Paso los días en un bosque de cerezos. Sus flores blancas y rosáceas no bordean el río Potomac de mi infancia porque se han convertido en estantes de casi cuatro metros de altura, herradura de biblioteca entrañable que es –en realidad y desde siempre—librería. Se llama Pérgamo, abrió sus puertas en Madrid en 1946 en un local que se estrenaba precisamente como santuario para venta de libros y hace unos meses anunciaba su cierre.
Sucede que las herederas de Pérgamo –Lourdes y Ana—decidían jubilarse y el espacio sagrado pendía de la nostalgia y del dolor de olvidarse de ser librería… hasta que llegó un empresario mexicano (cuyas siglas JJJ esconden su nombre que no quiere figurar) y ofreció rentar el espacio y mantener el alma viva de una librería que palpita en el ventrículo izquierdo del corazón de Madrid, en el sabroso barrio de Salamanca sobre la calle del general Oraá (donde hace esquina con Lagasca). No pocos vecinos se formaron como lectores en su acervo de décadas cambiantes y no pocos escritores y poetas, amas de casa y estudiantes celebran el milagro de un espacio de libertad, libros libres incluso en la época de los grises y de la censura.

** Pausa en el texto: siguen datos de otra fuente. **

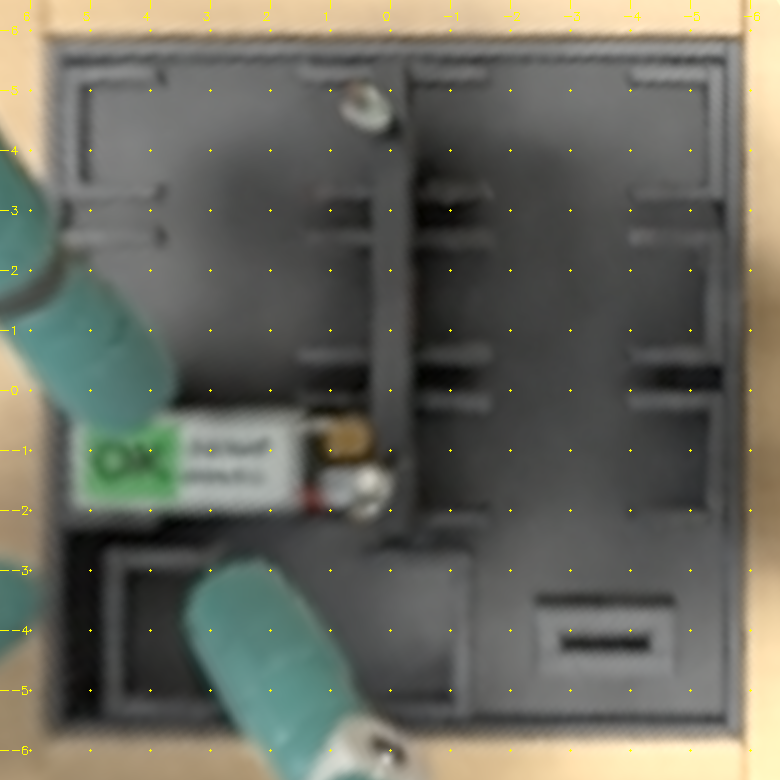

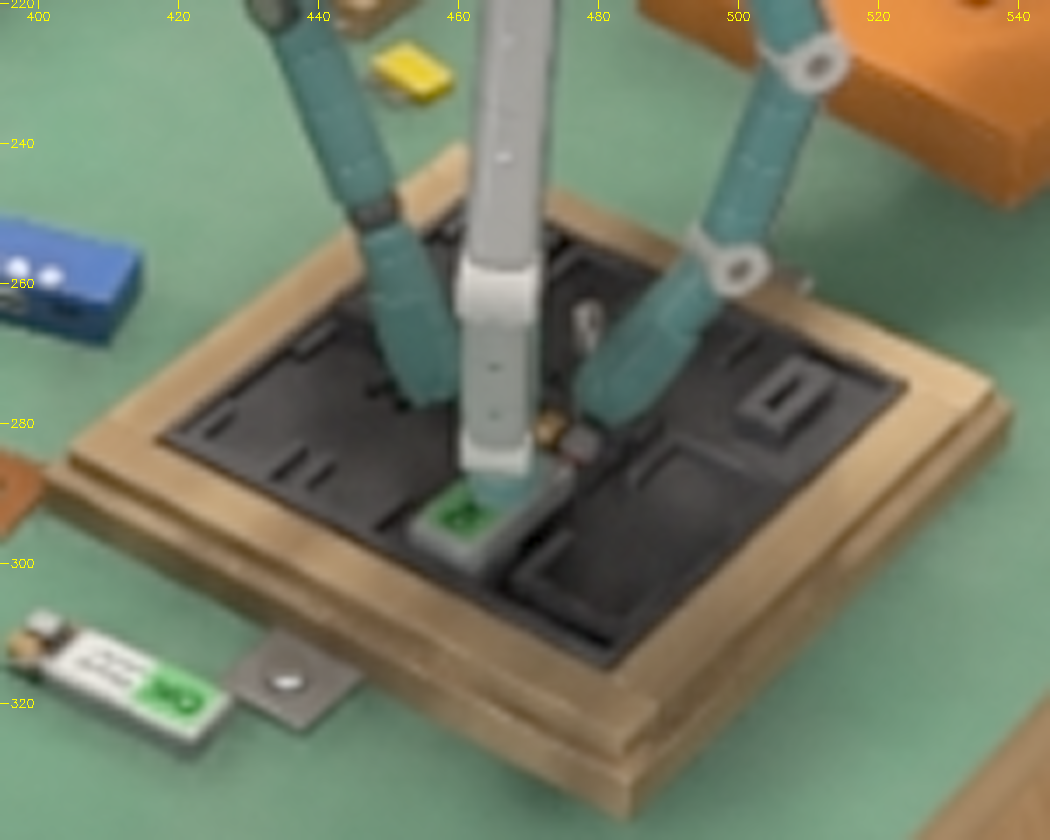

Por ahora desempolvo –guiado por la amistad de dos hermanas herederas—los estantes de este bosque y se van rematando saldos cada vez más escasos, en espera de que lleguen los nuevos pedidos, los libros de siempre y las novedades, el rincón de los títulos popularísimos al lado de los estantes poblados por poetas muertos, fantasmas de novelistas y ensayistas de diversa eternidad. A diario vuelven las niñas de antaño que se formaron en versos que abrevaban de Pérgamo y se asoman los antes niños que cumplieron con bibliografías escolares en listas que pasaban sobre el mostrador para ser surtidas como en farmacia. Para ello bogan aún los anchos mostradores de madera oscura, naves de papelería fina y lamparitas incandescentes que van iluminando lo que seguirá transpirando Pérgamo: hablar de libros y continuar una tertulia de siglos que confirma que todo lector no puede evitar recomendar o reprobar sus lecturas, resumiendo tramas y elogiando personajes, hilando el alargado pergamino suave que se desenrolla cada vez que se abren las vitrinas antiguas de un lugar que me mantiene vivo.